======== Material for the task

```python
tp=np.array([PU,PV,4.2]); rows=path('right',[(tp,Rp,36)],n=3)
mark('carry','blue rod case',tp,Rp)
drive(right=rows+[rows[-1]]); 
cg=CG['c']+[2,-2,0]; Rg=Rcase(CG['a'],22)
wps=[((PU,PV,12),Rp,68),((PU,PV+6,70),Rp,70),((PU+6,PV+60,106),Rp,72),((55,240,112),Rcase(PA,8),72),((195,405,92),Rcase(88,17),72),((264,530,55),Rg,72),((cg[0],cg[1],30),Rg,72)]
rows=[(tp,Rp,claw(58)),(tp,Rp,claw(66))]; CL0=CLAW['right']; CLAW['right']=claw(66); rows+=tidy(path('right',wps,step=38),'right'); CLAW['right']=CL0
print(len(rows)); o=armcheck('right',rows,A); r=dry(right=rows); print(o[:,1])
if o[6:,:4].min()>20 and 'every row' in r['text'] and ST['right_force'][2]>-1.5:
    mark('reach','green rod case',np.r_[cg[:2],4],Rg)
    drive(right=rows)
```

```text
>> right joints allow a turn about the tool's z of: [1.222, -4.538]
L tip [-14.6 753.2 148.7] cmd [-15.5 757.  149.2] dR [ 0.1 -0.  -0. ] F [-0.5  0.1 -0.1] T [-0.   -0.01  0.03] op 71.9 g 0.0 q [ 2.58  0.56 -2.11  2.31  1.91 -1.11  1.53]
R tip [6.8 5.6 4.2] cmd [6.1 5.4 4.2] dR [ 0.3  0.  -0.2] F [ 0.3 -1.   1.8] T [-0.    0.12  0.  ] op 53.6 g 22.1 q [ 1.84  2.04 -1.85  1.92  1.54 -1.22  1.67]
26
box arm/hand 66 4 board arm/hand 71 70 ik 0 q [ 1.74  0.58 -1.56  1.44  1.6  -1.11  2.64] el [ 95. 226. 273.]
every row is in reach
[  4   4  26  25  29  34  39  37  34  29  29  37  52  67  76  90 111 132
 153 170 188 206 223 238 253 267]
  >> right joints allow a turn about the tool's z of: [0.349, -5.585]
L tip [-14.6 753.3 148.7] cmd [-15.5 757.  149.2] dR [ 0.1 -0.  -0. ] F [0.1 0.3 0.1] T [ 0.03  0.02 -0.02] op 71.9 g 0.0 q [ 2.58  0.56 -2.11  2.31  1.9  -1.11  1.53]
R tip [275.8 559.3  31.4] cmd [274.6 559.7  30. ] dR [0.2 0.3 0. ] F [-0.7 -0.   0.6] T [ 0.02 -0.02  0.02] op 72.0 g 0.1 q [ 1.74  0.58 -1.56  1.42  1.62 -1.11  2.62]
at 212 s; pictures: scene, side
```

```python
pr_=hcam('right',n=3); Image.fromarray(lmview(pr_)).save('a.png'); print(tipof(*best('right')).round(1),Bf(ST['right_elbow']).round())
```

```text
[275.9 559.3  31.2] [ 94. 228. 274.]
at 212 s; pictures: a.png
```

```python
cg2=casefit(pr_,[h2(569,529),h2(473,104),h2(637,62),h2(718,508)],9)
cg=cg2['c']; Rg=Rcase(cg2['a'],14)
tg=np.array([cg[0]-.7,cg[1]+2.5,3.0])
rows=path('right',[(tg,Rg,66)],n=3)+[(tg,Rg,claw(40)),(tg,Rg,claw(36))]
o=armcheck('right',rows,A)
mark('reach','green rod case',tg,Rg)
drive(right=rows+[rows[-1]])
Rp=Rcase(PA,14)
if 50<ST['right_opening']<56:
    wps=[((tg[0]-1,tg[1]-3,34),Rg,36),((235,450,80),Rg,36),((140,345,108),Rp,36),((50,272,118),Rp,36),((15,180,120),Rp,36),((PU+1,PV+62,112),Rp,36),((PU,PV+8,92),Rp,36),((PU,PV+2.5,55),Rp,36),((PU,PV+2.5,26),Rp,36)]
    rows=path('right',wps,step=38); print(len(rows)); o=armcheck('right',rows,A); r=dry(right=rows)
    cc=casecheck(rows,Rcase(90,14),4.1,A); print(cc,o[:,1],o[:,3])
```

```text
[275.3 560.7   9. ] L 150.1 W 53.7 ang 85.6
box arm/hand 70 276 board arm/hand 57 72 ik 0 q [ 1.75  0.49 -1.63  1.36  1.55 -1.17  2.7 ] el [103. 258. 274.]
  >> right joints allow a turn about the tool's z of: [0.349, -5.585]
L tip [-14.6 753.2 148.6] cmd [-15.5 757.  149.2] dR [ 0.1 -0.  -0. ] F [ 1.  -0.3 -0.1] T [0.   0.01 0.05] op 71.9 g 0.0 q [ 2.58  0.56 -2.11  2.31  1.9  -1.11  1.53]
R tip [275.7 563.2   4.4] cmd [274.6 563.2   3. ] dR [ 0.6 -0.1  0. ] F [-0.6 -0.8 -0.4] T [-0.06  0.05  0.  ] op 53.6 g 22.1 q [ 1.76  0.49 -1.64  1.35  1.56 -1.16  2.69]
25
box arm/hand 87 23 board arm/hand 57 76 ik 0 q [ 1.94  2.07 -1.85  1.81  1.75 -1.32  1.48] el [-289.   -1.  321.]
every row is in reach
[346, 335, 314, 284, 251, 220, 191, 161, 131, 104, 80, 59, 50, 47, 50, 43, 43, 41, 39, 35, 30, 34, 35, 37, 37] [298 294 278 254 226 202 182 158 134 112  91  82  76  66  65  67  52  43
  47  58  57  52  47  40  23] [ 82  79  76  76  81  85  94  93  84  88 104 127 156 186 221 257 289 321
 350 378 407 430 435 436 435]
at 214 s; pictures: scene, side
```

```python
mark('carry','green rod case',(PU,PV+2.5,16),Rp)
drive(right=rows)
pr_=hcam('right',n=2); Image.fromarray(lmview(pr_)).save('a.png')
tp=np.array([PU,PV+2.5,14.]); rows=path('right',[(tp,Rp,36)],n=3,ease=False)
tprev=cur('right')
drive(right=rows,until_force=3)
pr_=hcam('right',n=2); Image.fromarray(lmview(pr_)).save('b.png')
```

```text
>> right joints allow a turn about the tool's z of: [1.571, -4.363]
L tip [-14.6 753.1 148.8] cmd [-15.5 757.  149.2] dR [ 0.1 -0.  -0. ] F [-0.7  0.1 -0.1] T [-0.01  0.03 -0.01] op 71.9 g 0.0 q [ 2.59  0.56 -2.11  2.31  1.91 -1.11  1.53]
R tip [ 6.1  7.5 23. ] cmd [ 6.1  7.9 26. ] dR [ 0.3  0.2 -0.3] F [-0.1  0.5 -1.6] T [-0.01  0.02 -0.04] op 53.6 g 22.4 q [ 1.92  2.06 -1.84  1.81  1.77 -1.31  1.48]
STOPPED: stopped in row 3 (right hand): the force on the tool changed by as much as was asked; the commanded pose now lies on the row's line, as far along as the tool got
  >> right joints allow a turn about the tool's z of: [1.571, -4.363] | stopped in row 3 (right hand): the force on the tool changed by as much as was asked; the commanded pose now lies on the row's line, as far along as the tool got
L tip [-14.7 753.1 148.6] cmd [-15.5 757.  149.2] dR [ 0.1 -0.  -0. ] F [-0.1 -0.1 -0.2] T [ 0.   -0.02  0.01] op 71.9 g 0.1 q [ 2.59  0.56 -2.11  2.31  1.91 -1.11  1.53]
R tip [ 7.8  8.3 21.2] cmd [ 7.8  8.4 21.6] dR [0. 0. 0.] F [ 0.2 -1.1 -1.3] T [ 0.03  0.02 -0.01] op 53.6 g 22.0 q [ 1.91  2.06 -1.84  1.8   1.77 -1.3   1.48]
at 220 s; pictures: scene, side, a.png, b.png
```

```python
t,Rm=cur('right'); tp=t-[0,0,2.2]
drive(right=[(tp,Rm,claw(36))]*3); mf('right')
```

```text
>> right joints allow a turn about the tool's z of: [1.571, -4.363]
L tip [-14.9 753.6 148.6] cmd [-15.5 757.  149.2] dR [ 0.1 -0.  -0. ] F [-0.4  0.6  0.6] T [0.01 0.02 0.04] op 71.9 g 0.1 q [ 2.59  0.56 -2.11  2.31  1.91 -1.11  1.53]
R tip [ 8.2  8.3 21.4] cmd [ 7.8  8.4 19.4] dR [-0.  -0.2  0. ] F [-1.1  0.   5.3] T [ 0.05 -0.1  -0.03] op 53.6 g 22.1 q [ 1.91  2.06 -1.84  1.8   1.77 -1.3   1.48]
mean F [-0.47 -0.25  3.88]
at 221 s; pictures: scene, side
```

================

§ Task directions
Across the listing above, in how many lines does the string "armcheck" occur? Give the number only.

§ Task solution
3